Mahkemece; öncelikle, Hazineye duruşma günü tebliğ edilip husumet yaygınlaştırılmalı, komşu parsel ve dayanakları, en eski tarihli memleket haritası, hava fotoğrafları ve varsa amenajman planı ilgili yerlerden getirtilip, önceki bilirkişiler dışında halen Orman ve Su İşleri Bakanlığı ve bağlı birimlerinde görev yapmayan bu konuda uzman orman yüksek mühendisleri arasından seçilecek bir orman mühendisi ve bir fen elemanı yardımıyla yeniden yapılacak inceleme ve keşifte çekişmeli taşınmaz ile birlikte çevre araziye de uygulanmak suretiyle, taşınmazın öncesinin bu belgelerde ne şekilde nitelendirildiği belirlenmeli; 3116, 4785 ve 5658 sayılı kanunlar karşısındaki durumu saptanmalı; tapu ve zilyedlikle ormandan toprak kazanma olanağı sağlayan 3402 sayılı Kanunun 45. maddesinin ilgili fıkraları, Anayasa Mahkemesinin 01.06.1988 gün ve 31/13 E.K.; 14.03.1989 gün ve 35/13 E.K. ve 13.06.1989 gün ve 7/25 E.K. sayılı kararları ile iptal edilmiş ve kalan fıkraları da 03.03.2005 gününde yürürlüğe giren 5304 sayılı Kanunun 14. maddesi ile yürürlükten kaldırılmış olduğundan, bu yollarla ormandan yer kazanılamayacağı; öncesi orman olan bir yerin üzerindeki orman bitki örtüsü yokedilmiş olsa dahi, salt orman toprağının orman sayılan yer olduğu düşünülmeli; yukarıda değinilen diğer belgeler fen ve uzman orman bilirkişiler eliyle yerine uygulattırılıp; orijinal-renkli (renkli fotokopi) memleket haritasının ölçeği kadastro paftası ölçeğine, yine kadastro paftası ölçeği de memleket haritası ölçeğine çevrildikten sonra, her iki harita komşu ve yakın komşu parselleri de içine alacak şekilde birbiri üzerine aplike edilmek suretiyle, çekişmeli taşınmazın konumunu çevre parsellerle birlikte haritalar üzerinde gösterecekleri yalnız büro incelemesine değil, uygulamaya ve araştırmaya dayalı, bilirkişilerin onayını taşıyan krokili bilimsel verileri bulunan yeterli rapor alınmalı; davalının dayandığı tapuların oluşumuna esas dava dosyası içindeki tescil krokisi 3402 sayılı Kanunun 20/A maddesi gereğince yerine uygulanıp tapu kapsamı belirlenmeli, tapu kaydı Orman Yönetiminin taraf olmadığı tescil davası sonucu oluşturulmuşsa Orman Yönetimini bağlamayacağı düşünülmelidir.

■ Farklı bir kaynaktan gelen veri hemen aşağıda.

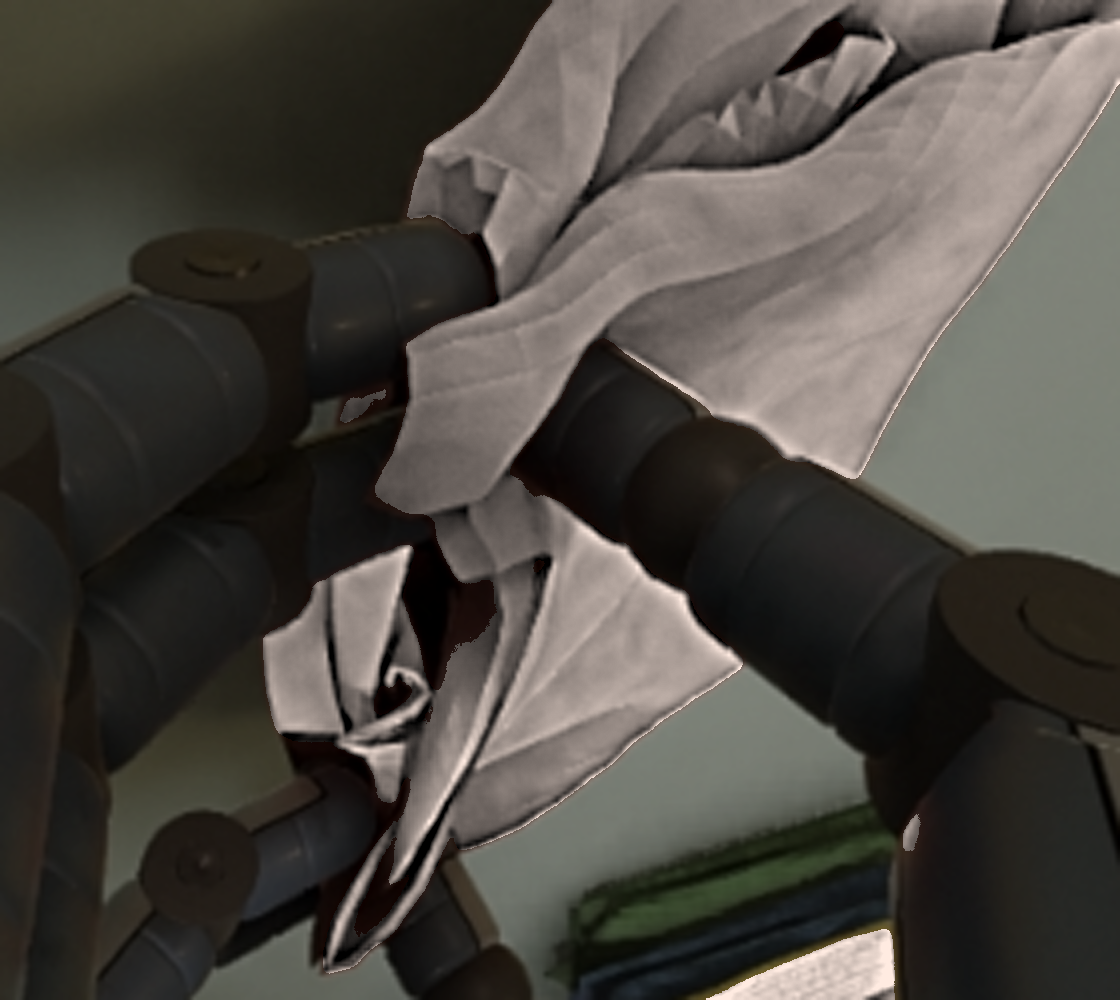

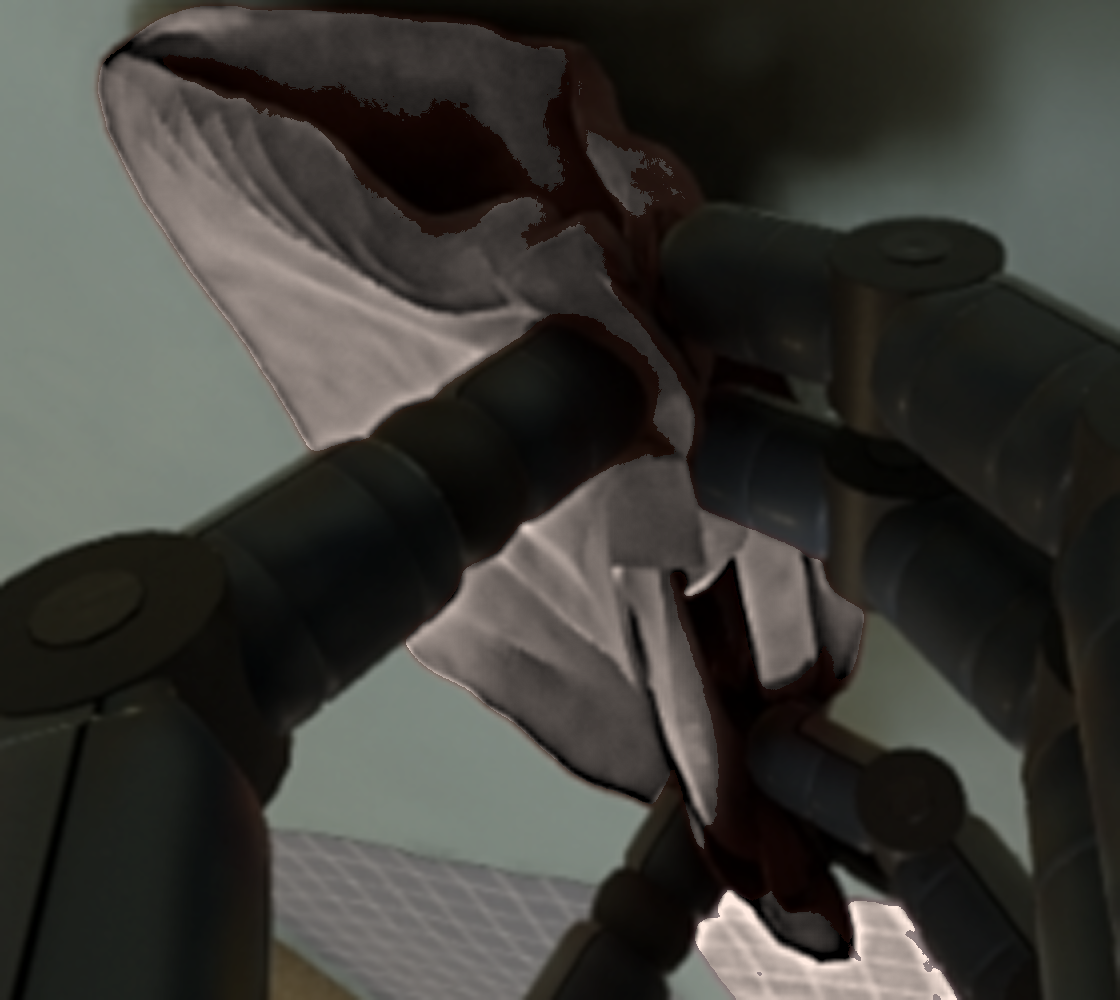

Açıklanan hususlar gözetilmeksizin, eksik inceleme ve yetersiz bilirkişi raporuna dayanılarak yazılı biçimde hüküm kurulması usûl ve kanuna aykırıdır.
SONUÇ: Yukarıda açıklanan nedenlerle, davacının temyiz itirazlarının kabulüyle hükmün BOZULMASINA, temyiz harcının istek halinde iadesine 19/11/2014 günü oy birliği ile karar verildi.